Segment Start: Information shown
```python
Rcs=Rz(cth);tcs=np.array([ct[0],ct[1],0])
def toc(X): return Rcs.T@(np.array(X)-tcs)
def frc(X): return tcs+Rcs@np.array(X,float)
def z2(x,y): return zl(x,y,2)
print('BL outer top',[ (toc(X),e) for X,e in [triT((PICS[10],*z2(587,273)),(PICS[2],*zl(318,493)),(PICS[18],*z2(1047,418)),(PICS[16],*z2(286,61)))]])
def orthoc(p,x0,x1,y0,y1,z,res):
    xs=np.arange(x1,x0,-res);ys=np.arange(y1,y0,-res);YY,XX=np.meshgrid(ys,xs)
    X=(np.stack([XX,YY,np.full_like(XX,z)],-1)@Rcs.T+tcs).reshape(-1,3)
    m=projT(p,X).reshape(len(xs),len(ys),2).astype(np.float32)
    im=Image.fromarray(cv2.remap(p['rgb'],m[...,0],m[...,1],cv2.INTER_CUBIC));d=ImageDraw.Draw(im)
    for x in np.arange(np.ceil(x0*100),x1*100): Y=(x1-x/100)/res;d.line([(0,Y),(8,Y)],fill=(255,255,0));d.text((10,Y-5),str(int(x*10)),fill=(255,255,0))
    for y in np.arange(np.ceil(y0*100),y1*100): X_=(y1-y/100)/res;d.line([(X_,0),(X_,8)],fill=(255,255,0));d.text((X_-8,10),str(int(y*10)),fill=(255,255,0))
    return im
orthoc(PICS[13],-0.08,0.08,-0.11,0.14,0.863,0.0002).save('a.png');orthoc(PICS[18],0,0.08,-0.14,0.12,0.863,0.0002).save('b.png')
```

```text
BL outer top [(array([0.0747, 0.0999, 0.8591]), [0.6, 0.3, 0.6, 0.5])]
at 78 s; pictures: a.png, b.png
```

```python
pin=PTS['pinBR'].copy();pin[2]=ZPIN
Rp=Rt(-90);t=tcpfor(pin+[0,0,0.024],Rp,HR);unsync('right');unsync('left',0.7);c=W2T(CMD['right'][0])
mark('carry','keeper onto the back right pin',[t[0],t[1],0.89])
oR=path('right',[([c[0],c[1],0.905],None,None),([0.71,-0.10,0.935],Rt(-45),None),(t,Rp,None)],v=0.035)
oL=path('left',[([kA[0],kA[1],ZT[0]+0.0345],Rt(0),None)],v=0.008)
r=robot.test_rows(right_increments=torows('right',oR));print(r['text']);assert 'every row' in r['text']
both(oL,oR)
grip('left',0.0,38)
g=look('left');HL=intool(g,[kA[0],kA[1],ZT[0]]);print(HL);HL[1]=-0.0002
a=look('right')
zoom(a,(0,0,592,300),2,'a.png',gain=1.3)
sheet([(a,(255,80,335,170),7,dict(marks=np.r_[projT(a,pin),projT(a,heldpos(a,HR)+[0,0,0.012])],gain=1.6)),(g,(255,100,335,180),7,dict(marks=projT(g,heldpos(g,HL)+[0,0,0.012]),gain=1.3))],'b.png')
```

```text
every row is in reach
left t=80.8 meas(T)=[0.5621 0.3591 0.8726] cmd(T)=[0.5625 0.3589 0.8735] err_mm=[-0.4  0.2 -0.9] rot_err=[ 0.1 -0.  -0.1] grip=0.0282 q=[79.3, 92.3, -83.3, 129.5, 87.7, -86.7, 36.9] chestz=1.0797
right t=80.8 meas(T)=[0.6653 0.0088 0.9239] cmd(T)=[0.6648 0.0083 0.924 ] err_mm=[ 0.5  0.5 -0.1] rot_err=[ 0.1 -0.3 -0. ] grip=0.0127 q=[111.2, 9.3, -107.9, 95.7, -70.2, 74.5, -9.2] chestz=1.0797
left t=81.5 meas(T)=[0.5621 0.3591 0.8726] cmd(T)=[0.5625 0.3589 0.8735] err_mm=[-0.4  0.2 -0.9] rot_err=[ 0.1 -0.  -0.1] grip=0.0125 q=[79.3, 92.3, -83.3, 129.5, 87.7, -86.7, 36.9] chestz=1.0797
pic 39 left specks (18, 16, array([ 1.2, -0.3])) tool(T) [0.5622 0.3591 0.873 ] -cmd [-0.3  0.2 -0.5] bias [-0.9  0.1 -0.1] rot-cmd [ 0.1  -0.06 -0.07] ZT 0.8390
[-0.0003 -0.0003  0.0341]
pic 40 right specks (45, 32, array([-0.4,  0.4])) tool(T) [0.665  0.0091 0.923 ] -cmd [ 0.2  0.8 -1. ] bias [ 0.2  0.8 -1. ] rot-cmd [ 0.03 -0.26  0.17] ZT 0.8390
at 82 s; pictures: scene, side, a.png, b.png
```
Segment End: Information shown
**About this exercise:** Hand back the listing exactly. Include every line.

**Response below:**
```python
Rcs=Rz(cth);tcs=np.array([ct[0],ct[1],0])
def toc(X): return Rcs.T@(np.array(X)-tcs)
def frc(X): return tcs+Rcs@np.array(X,float)
def z2(x,y): return zl(x,y,2)
print('BL outer top',[ (toc(X),e) for X,e in [triT((PICS[10],*z2(587,273)),(PICS[2],*zl(318,493)),(PICS[18],*z2(1047,418)),(PICS[16],*z2(286,61)))]])
def orthoc(p,x0,x1,y0,y1,z,res):
    xs=np.arange(x1,x0,-res);ys=np.arange(y1,y0,-res);YY,XX=np.meshgrid(ys,xs)
    X=(np.stack([XX,YY,np.full_like(XX,z)],-1)@Rcs.T+tcs).reshape(-1,3)
    m=projT(p,X).reshape(len(xs),len(ys),2).astype(np.float32)
    im=Image.fromarray(cv2.remap(p['rgb'],m[...,0],m[...,1],cv2.INTER_CUBIC));d=ImageDraw.Draw(im)
    for x in np.arange(np.ceil(x0*100),x1*100): Y=(x1-x/100)/res;d.line([(0,Y),(8,Y)],fill=(255,255,0));d.text((10,Y-5),str(int(x*10)),fill=(255,255,0))
    for y in np.arange(np.ceil(y0*100),y1*100): X_=(y1-y/100)/res;d.line([(X_,0),(X_,8)],fill=(255,255,0));d.text((X_-8,10),str(int(y*10)),fill=(255,255,0))
    return im
orthoc(PICS[13],-0.08,0.08,-0.11,0.14,0.863,0.0002).save('a.png');orthoc(PICS[18],0,0.08,-0.14,0.12,0.863,0.0002).save('b.png')
```

```text
BL outer top [(array([0.0747, 0.0999, 0.8591]), [0.6, 0.3, 0.6, 0.5])]
at 78 s; pictures: a.png, b.png
```

```python
pin=PTS['pinBR'].copy();pin[2]=ZPIN
Rp=Rt(-90);t=tcpfor(pin+[0,0,0.024],Rp,HR);unsync('right');unsync('left',0.7);c=W2T(CMD['right'][0])
mark('carry','keeper onto the back right pin',[t[0],t[1],0.89])
oR=path('right',[([c[0],c[1],0.905],None,None),([0.71,-0.10,0.935],Rt(-45),None),(t,Rp,None)],v=0.035)
oL=path('left',[([kA[0],kA[1],ZT[0]+0.0345],Rt(0),None)],v=0.008)
r=robot.test_rows(right_increments=torows('right',oR));print(r['text']);assert 'every row' in r['text']
both(oL,oR)
grip('left',0.0,38)
g=look('left');HL=intool(g,[kA[0],kA[1],ZT[0]]);print(HL);HL[1]=-0.0002
a=look('right')
zoom(a,(0,0,592,300),2,'a.png',gain=1.3)
sheet([(a,(255,80,335,170),7,dict(marks=np.r_[projT(a,pin),projT(a,heldpos(a,HR)+[0,0,0.012])],gain=1.6)),(g,(255,100,335,180),7,dict(marks=projT(g,heldpos(g,HL)+[0,0,0.012]),gain=1.3))],'b.png')
```

```text
every row is in reach
left t=80.8 meas(T)=[0.5621 0.3591 0.8726] cmd(T)=[0.5625 0.3589 0.8735] err_mm=[-0.4  0.2 -0.9] rot_err=[ 0.1 -0.  -0.1] grip=0.0282 q=[79.3, 92.3, -83.3, 129.5, 87.7, -86.7, 36.9] chestz=1.0797
right t=80.8 meas(T)=[0.6653 0.0088 0.9239] cmd(T)=[0.6648 0.0083 0.924 ] err_mm=[ 0.5  0.5 -0.1] rot_err=[ 0.1 -0.3 -0. ] grip=0.0127 q=[111.2, 9.3, -107.9, 95.7, -70.2, 74.5, -9.2] chestz=1.0797
left t=81.5 meas(T)=[0.5621 0.3591 0.8726] cmd(T)=[0.5625 0.3589 0.8735] err_mm=[-0.4  0.2 -0.9] rot_err=[ 0.1 -0.  -0.1] grip=0.0125 q=[79.3, 92.3, -83.3, 129.5, 87.7, -86.7, 36.9] chestz=1.0797
pic 39 left specks (18, 16, array([ 1.2, -0.3])) tool(T) [0.5622 0.3591 0.873 ] -cmd [-0.3  0.2 -0.5] bias [-0.9  0.1 -0.1] rot-cmd [ 0.1  -0.06 -0.07] ZT 0.8390
[-0.0003 -0.0003  0.0341]
pic 40 right specks (45, 32, array([-0.4,  0.4])) tool(T) [0.665  0.0091 0.923 ] -cmd [ 0.2  0.8 -1. ] bias [ 0.2  0.8 -1. ] rot-cmd [ 0.03 -0.26  0.17] ZT 0.8390
at 82 s; pictures: scene, side, a.png, b.png
```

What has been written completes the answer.